Symptom propagation in respiratory pathogens of public health concern: a review of the evidence

Abstract

Symptom propagation occurs when the symptom set an individual experiences is correlated with the symptom set of the individual who infected them. Symptom propagation may dramatically affect epidemiological outcomes, potentially causing clusters of severe disease.
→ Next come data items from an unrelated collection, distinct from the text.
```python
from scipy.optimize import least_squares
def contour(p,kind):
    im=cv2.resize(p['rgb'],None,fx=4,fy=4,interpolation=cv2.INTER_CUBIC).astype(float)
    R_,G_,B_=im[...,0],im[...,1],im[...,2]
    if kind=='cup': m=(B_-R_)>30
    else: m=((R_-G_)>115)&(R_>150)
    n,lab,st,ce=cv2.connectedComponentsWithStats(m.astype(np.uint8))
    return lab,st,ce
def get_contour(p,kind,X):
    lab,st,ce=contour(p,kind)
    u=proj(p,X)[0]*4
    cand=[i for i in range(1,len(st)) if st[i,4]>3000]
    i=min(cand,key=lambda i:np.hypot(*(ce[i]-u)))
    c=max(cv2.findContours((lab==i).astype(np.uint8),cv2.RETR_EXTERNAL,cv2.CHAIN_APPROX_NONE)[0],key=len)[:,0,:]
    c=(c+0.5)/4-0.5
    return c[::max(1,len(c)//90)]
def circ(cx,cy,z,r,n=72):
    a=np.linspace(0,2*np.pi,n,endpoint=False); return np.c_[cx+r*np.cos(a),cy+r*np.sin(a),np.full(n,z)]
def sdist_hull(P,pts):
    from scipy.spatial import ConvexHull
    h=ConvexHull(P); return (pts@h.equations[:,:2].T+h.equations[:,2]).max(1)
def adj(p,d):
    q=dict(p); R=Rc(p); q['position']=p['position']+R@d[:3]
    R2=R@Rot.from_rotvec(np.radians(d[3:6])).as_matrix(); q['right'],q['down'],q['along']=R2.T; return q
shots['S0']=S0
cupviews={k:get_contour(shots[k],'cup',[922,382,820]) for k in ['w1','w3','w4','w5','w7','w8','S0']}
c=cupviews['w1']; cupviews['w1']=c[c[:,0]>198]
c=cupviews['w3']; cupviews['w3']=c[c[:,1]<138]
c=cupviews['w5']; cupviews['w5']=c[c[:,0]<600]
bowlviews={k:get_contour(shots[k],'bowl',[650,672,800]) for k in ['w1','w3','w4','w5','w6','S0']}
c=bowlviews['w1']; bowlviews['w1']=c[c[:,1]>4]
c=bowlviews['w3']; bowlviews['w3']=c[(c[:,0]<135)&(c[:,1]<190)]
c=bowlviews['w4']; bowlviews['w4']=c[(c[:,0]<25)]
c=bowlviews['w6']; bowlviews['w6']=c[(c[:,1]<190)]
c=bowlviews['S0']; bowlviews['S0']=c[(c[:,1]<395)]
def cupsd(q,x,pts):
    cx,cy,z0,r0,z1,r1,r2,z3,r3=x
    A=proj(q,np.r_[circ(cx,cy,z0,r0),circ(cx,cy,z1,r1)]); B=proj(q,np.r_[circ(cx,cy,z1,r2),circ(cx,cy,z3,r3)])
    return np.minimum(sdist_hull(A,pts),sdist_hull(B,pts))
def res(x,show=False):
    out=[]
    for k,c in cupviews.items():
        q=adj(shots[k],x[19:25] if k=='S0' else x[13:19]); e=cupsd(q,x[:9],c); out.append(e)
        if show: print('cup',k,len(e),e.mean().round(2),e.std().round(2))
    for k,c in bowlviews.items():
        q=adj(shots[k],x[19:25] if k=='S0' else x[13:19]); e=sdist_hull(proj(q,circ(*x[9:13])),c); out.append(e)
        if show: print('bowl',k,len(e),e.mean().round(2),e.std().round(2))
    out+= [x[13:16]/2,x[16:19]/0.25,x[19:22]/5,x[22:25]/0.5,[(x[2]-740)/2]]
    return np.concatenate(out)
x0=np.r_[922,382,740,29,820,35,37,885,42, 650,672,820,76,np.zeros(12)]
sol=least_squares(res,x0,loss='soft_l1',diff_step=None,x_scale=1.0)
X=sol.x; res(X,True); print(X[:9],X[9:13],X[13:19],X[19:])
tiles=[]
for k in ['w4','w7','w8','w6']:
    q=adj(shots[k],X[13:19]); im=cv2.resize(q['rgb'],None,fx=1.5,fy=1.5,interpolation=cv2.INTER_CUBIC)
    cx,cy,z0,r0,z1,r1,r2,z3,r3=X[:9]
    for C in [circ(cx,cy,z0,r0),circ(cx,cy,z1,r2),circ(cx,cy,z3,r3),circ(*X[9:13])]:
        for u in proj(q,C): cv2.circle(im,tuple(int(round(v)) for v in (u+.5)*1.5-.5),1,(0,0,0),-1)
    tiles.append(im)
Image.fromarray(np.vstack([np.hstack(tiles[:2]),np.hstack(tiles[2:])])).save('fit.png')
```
Conversely, it could result in chains of mild infection, generating widespread immunity with minimal cost to public health. Despite accumulating evidence that symptom propagation occurs for many respiratory pathogens, the underlying mechanisms are not well understood. Here, we conducted a scoping literature review for 14 respiratory pathogens to ascertain the extent of evidence for symptom propagation by two mechanisms: dose-severity relationships and route-severity relationships. We identify considerable heterogeneity between pathogens in the relative importance of the two mechanisms, highlighting the importance of pathogen-specific investigations. For almost all pathogens, including influenza and SARS-CoV-2, we found support for at least one of the two mechanisms. For some pathogens, including influenza, we found convincing evidence that both mechanisms contribute to symptom propagation. Furthermore, infectious disease models traditionally do not include symptom propagation. We summarize the present state of modelling advancements to address the methodological gap. We then investigate a simplified disease outbreak scenario, finding that under strong symptom propagation, isolating mildly infected individuals can have negative epidemiological implications.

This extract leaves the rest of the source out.